When the fuzzer finds a crash, the triggering input is often large and contains irrelevant bytes. Minimize it:

# Minimize a crash-triggering input
cargo +nightly fuzz tmin parse_config fuzz/artifacts/parse_config/crash-abc123

This produces the smallest input that still triggers the crash, making debugging easier.

Reproducing Crashes

# Reproduce a specific crash
cargo +nightly fuzz run parse_config fuzz/artifacts/parse_config/crash-abc123

Then write a regression test so the bug stays fixed:

TEST regression_crash_empty_header
    // Found by fuzzing: parse_header panicked on empty input
    result <- PARSE_HEADER(empty bytes)
    ASSERT result IS error  // Must return Err, not panic

Common Pitfalls

Fuzzing Too Broadly

Fuzzing raw bytes against a high-level API is inefficient. The fuzzer spends most of its time generating invalid inputs rejected immediately. Use Arbitrary for structured fuzzing to get past input validation and into the interesting logic.

Ignoring Timeouts

Some inputs cause the program to run for minutes (e.g., pathological regex patterns, deeply nested structures). Set timeouts:

cargo +nightly fuzz run parse_config -- -timeout=5  # 5-second timeout per input

Not Running Long Enough

A 30-second fuzzing run might find obvious crashes. Deeper bugs require hours or days of fuzzing. Run fuzzers overnight or as a continuous background process in CI.

Not Saving the Corpus

The corpus represents weeks of exploration. Save it to version control or artifact storage. Losing the corpus means starting from scratch.

When to Use Fuzz Testing

Use for:

• Parsers and deserializers (JSON, XML, TOML, custom formats)
• Network protocol handlers (anything receiving bytes from the network)
• Codecs (compression, encryption, encoding)
• Any code processing untrusted or user-supplied input
• Security-sensitive code

Avoid for:

• Business logic (use unit tests with known inputs)
• UI code (fuzzing clicks doesn't find meaningful bugs)
• Code that only processes trusted, internally-generated data

Key Takeaways

1. Fuzz testing finds bugs you would never think to test for.
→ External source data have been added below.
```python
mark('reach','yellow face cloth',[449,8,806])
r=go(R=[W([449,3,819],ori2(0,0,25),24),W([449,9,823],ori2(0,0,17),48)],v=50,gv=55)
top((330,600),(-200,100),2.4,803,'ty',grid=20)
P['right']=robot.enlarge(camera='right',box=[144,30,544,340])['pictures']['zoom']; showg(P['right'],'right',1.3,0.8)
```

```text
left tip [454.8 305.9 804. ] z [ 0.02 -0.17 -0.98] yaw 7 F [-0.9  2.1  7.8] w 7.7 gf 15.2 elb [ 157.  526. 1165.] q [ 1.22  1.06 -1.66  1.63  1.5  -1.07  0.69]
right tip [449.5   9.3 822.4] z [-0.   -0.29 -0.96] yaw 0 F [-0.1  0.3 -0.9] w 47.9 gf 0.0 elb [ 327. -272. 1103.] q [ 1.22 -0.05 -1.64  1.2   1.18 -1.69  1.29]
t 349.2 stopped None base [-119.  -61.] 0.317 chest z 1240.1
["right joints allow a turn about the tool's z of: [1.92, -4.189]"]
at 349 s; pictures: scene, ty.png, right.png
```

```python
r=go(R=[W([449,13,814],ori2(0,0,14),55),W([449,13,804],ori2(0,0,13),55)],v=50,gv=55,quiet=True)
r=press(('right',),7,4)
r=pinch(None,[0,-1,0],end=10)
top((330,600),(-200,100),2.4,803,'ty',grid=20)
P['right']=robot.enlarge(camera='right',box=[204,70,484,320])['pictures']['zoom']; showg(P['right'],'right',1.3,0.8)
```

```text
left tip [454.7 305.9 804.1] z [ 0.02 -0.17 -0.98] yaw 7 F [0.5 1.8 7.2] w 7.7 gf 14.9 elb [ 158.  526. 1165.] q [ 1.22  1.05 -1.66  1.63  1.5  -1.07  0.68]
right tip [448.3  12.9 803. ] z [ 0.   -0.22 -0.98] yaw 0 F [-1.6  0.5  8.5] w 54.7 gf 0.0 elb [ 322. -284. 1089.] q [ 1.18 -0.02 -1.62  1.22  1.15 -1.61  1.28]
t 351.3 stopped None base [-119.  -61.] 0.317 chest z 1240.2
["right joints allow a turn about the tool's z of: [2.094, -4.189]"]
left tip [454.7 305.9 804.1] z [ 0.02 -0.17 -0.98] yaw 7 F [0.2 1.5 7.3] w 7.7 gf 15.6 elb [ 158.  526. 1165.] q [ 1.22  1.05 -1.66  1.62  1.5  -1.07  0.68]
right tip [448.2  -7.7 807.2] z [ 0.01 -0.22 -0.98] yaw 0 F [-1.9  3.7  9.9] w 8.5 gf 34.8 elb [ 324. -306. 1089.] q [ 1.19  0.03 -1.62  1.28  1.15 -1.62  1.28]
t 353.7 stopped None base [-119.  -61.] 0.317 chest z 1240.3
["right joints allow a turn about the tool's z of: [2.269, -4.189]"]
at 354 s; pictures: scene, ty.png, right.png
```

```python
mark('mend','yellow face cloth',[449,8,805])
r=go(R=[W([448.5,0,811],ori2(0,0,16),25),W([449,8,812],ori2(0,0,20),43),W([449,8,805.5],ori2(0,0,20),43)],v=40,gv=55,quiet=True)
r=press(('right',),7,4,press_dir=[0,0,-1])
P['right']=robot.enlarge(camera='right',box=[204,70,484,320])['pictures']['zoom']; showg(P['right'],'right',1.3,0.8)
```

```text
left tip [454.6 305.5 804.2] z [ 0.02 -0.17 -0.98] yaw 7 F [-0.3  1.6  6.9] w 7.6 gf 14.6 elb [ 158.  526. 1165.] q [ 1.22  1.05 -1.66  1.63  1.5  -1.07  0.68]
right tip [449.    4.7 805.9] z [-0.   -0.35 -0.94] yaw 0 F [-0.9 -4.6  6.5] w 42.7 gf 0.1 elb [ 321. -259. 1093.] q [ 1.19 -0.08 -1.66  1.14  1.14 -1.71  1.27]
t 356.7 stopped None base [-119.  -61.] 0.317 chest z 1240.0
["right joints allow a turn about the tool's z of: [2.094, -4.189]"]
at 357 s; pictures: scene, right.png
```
It systematically explores inputs humans can't imagine.
2. Coverage-guided fuzzing (libFuzzer, cargo-fuzz) is far more effective than random input generation.
3. Use Arbitrary for structured fuzzing to bypass input validation and test deeper logic.
4. Always write regression tests for crashes found by fuzzing — they are real bugs that will recur.
5. Run fuzzers for hours or days, not seconds. Deep bugs require sustained exploration.
6. Fuzzing is particularly high-value for any code that handles untrusted input — parsers, protocols, and codecs.